Maricopa County Sheriff’s Office isolates undocumented inmates
By J.D. Long-García | February 19, 2009 | The Catholic Sun
Print and broadcast journalists, including a news helicopter, flocked to see it.
In the span of 15 minutes, the Maricopa County Sheriff’s Office marched some 200 undocumented immigrants from the Durango Jail complex to a segregated area in the “Tent City” detention center.
According to Sheriff Joe Arpaio, the Feb. 4 move to the adjacent tent facility helps deal with overcrowding and rising costs.
“It’s easier,” the sheriff said before ordering the transfer. “They’re all up for deportation. As soon as they complete their sentence, they will be deported to the country that they came from.”
While the immigrants walked from the jail, chained at the feet and to each other, some 30 protestors demonstrated outside the facility.
“It was clearly a publicity stunt,” said Chris Fleischman, a parishioner at All Saints Catholic Newman Center. “If it was just an ordinary, run-of-the-mill transfer, he wouldn’t have attracted all of the cameras and all the protestors.”
The new location would be more secure, Arpaio said in a Feb. 3 statement, noting that the immigrants’ new location is surrounded by an electric fence.
“This is a population of criminals more adept perhaps at escape,” the sheriff said. “But this is a fence they won’t want to scale because they risk receiving quite a shock — literally.”
The protestors were not amused.
“This was something that was beyond the pale — to publicly humiliate people,” Fleischman said. “It’s just not something you can sit by and let happen without raising your voice.”

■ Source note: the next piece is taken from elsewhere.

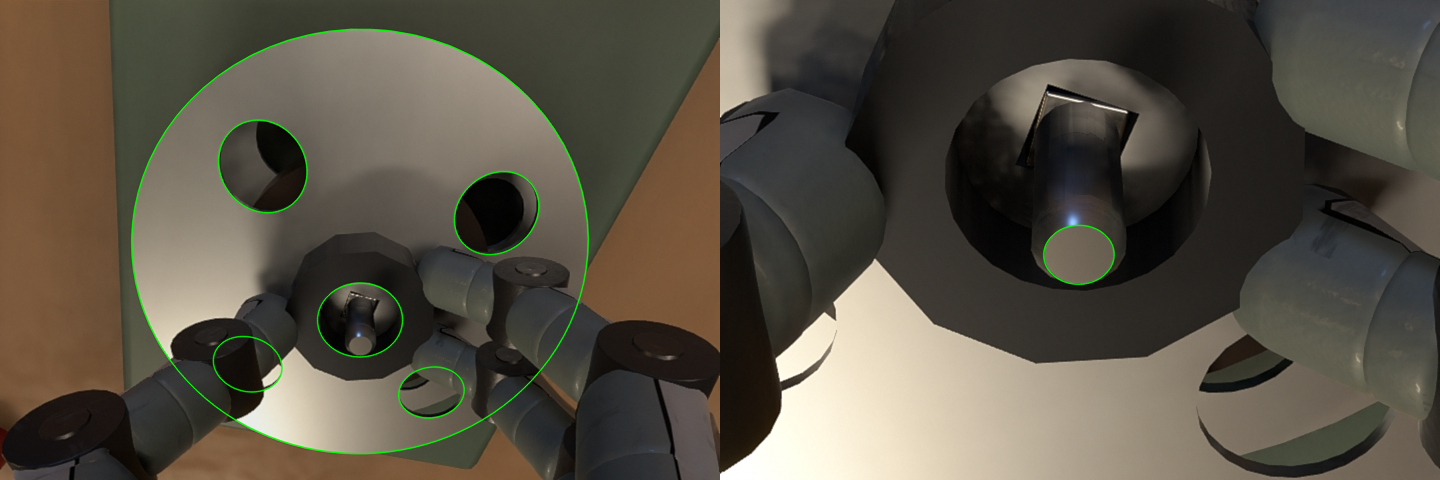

Inmates at the county jail wear pink underwear and striped uniforms. Arpaio’s deputies conduct sporadic sweeps for undocumented immigrants, pulling suspects over for minor traffic violations and asking for proof of legal residency.
Jason Odhner, who volunteers with No More Deaths, a humanitarian effort on the U.S.-Mexico border, joined Fleischman at the demonstration. He hoisted a sign that read, “No Human Being is Illegal.”
“I hope that people can learn not to be afraid of their neighbors,” he said. “We need to learn to love each other in Maricopa County and I don’t think that’s too much to ask.”
Maricopa County Supervisor Mary Rose Wilcox was more aggressive in her comments.
“He’s segregating people. He’s parading them before the media,” she said. “Do you see him doing that to other inmates?”
Arpaio’s efforts to fight illegal immigration will be boosted by a $1.6 million allocation recently approved by the state government. Immigrant rights advocates fear more arrests and sweeps.
“We’re going to demand that these stunts stop,” Wilcox said, adding that the transfer wouldn’t do much for rising costs. “We have to begin to fight back. No longer will we tolerate this.”
Monica Sandschafer, state organizer of the Association of Community Organizations for Reform Now, or ACORN, accused Arpaio of creating a “media circus.”
“We came out here to stand for human dignity for all and to let the detainees know that they had our support,” she said. “For me it is an important moment to stand for human dignity in a time of such blatant disregard for it.”
Jose Robles, director of Hispanic Ministry for the Phoenix Diocese, said he was “disappointed in the public display of these undocumented persons.”
“This will add to the existing immigration rhetoric,” he said, emphasizing that both sides need to engage in civil discourse.
Robles also said local Church leadership recognized that law enforcement agencies have a mandate to uphold the law.
“We remind law enforcement officials that the respect and dignity of every human person is a fundamental teaching of our Catholic faith,” he said. “We ask again that our local law enforcement act in a manner that respects the human person and does not target a specific ethnic group.”
Kevin Appleby, director of immigration and refugee policy for the U.S. Conference of Catholic Bishops, learned of the inmates’ segregation from Washington.
“From a distance, it looks like the sheriff is going beyond the needs of law enforcement,” he said.
“Shackling people and marching them before the public is not in keeping with the values that all Americans share,” Appleby said. “It’s sad that a law enforcement officer would subject people to that kind of treatment simply for publicity.”